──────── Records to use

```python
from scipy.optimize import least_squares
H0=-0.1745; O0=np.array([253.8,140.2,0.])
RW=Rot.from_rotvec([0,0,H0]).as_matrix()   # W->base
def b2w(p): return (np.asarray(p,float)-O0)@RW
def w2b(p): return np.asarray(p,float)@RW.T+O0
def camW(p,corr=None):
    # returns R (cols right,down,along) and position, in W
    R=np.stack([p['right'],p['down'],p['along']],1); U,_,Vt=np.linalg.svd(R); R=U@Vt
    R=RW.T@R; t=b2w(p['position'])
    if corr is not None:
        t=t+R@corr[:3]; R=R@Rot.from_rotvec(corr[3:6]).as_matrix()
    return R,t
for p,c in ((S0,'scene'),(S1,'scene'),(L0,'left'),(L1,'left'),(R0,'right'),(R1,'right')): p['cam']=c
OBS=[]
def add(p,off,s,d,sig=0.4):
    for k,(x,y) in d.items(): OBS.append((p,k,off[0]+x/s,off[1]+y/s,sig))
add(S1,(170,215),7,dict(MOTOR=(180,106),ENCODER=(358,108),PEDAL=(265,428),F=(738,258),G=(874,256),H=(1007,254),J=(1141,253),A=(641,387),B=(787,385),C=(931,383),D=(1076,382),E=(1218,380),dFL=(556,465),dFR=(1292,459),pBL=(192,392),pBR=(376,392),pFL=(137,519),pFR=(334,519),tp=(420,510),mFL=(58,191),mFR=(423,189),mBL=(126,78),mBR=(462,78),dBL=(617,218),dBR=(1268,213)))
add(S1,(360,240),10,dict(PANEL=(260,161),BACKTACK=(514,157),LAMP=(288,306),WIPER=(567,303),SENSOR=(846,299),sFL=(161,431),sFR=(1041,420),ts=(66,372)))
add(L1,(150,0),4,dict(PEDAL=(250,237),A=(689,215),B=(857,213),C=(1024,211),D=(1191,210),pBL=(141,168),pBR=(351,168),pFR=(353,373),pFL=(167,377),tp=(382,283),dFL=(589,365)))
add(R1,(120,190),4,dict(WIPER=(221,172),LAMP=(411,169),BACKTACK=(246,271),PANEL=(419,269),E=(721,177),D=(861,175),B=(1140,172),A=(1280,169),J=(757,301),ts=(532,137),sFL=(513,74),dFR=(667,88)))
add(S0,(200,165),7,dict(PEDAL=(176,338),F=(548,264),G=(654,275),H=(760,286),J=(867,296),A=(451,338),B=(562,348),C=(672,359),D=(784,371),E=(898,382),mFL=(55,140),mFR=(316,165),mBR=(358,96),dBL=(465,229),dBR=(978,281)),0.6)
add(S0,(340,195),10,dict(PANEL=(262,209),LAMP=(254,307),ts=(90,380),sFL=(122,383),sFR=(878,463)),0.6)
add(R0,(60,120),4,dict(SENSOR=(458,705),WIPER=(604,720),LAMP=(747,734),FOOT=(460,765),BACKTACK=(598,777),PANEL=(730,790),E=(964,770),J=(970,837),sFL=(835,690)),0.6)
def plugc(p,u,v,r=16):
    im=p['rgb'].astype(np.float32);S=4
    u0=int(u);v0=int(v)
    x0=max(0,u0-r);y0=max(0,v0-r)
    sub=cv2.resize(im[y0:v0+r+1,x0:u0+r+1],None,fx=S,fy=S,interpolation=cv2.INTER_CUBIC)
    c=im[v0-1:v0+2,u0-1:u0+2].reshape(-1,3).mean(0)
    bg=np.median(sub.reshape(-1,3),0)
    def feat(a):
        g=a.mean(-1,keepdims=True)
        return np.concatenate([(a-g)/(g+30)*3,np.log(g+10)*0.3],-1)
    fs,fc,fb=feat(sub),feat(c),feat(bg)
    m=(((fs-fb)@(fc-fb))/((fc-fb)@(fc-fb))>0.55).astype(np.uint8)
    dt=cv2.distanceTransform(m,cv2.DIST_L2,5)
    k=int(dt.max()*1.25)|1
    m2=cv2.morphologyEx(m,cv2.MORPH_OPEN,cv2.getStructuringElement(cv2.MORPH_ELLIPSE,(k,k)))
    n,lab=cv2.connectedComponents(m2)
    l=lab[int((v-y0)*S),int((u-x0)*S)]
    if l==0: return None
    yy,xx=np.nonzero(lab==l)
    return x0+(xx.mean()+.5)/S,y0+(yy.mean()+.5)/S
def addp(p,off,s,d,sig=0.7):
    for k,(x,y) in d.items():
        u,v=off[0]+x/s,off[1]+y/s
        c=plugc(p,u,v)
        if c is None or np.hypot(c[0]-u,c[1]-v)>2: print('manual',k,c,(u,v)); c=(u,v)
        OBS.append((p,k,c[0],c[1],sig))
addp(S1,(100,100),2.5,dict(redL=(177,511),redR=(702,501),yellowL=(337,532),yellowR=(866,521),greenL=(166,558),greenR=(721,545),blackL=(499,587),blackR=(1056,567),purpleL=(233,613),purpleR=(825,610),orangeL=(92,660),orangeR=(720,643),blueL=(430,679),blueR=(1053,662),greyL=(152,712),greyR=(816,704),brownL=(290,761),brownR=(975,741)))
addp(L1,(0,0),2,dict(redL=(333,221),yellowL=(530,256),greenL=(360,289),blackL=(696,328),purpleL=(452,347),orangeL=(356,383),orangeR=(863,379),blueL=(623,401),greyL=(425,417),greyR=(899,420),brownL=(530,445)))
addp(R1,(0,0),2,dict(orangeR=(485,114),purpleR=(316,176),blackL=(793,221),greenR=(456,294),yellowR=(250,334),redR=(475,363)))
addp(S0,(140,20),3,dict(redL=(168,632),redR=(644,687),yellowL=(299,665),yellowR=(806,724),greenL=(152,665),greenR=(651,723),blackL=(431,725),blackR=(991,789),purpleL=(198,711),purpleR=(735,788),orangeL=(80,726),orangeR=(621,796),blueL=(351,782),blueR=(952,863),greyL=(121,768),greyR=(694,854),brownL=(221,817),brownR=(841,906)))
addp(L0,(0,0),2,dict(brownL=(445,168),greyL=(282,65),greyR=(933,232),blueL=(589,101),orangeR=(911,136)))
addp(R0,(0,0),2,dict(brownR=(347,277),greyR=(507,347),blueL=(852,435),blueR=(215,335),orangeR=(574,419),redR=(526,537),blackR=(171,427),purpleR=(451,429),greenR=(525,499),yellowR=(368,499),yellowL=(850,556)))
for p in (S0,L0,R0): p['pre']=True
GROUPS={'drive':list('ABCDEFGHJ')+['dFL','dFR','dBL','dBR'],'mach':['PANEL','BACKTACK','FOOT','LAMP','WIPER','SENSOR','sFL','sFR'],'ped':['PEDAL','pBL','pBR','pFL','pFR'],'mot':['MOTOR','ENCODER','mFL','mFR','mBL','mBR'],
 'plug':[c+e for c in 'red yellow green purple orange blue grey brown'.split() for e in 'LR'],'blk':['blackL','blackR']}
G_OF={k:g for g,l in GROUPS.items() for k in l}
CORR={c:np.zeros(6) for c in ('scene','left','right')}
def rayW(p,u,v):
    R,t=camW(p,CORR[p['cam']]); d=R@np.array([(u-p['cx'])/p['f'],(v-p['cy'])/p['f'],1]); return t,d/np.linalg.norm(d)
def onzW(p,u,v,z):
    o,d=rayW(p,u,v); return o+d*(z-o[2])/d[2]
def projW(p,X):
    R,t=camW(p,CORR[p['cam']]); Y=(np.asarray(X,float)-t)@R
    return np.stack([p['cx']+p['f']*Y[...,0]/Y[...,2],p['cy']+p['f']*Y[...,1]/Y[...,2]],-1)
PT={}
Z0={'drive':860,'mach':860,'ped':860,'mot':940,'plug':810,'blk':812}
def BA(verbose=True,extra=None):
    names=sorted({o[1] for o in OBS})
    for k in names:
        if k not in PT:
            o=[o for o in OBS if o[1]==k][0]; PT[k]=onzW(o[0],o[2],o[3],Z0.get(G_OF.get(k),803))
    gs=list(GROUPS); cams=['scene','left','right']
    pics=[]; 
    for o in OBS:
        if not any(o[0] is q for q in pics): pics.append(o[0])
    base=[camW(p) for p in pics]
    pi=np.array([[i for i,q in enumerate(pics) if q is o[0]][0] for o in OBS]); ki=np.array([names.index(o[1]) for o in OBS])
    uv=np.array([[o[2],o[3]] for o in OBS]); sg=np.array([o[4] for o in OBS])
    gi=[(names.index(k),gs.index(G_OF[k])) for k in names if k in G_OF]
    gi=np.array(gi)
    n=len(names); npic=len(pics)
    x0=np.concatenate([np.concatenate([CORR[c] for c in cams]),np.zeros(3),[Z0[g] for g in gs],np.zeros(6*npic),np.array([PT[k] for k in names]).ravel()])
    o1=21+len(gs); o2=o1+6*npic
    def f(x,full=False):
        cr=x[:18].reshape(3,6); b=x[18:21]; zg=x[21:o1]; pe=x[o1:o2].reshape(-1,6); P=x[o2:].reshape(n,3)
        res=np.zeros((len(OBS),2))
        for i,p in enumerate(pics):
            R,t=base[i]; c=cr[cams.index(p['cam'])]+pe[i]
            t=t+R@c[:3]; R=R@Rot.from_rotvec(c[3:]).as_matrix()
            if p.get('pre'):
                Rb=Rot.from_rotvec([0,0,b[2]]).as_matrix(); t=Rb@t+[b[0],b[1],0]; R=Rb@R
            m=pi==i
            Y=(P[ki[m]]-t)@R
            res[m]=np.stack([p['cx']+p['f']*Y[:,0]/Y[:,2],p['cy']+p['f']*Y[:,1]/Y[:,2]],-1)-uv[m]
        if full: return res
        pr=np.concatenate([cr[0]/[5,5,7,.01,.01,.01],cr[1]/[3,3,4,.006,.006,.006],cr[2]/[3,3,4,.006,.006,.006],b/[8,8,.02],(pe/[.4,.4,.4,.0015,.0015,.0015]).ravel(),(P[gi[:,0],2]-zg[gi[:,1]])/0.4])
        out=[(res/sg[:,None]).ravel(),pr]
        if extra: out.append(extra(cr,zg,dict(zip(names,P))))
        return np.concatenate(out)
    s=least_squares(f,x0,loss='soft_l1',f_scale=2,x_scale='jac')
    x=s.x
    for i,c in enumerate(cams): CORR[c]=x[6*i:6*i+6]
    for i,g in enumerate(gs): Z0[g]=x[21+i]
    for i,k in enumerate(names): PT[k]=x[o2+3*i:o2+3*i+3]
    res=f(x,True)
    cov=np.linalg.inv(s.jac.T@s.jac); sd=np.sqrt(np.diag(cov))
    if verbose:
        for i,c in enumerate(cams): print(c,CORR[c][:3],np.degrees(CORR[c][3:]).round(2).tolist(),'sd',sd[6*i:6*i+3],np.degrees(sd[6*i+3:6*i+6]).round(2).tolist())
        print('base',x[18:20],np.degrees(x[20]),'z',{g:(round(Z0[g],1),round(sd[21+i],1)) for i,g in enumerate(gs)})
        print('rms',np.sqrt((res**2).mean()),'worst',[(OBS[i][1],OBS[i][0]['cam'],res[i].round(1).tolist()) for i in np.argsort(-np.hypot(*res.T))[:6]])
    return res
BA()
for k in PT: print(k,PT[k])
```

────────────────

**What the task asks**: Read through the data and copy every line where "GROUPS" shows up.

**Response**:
GROUPS={'drive':list('ABCDEFGHJ')+['dFL','dFR','dBL','dBR'],'mach':['PANEL','BACKTACK','FOOT','LAMP','WIPER','SENSOR','sFL','sFR'],'ped':['PEDAL','pBL','pBR','pFL','pFR'],'mot':['MOTOR','ENCODER','mFL','mFR','mBL','mBR'],
G_OF={k:g for g,l in GROUPS.items() for k in l}
    gs=list(GROUPS); cams=['scene','left','right']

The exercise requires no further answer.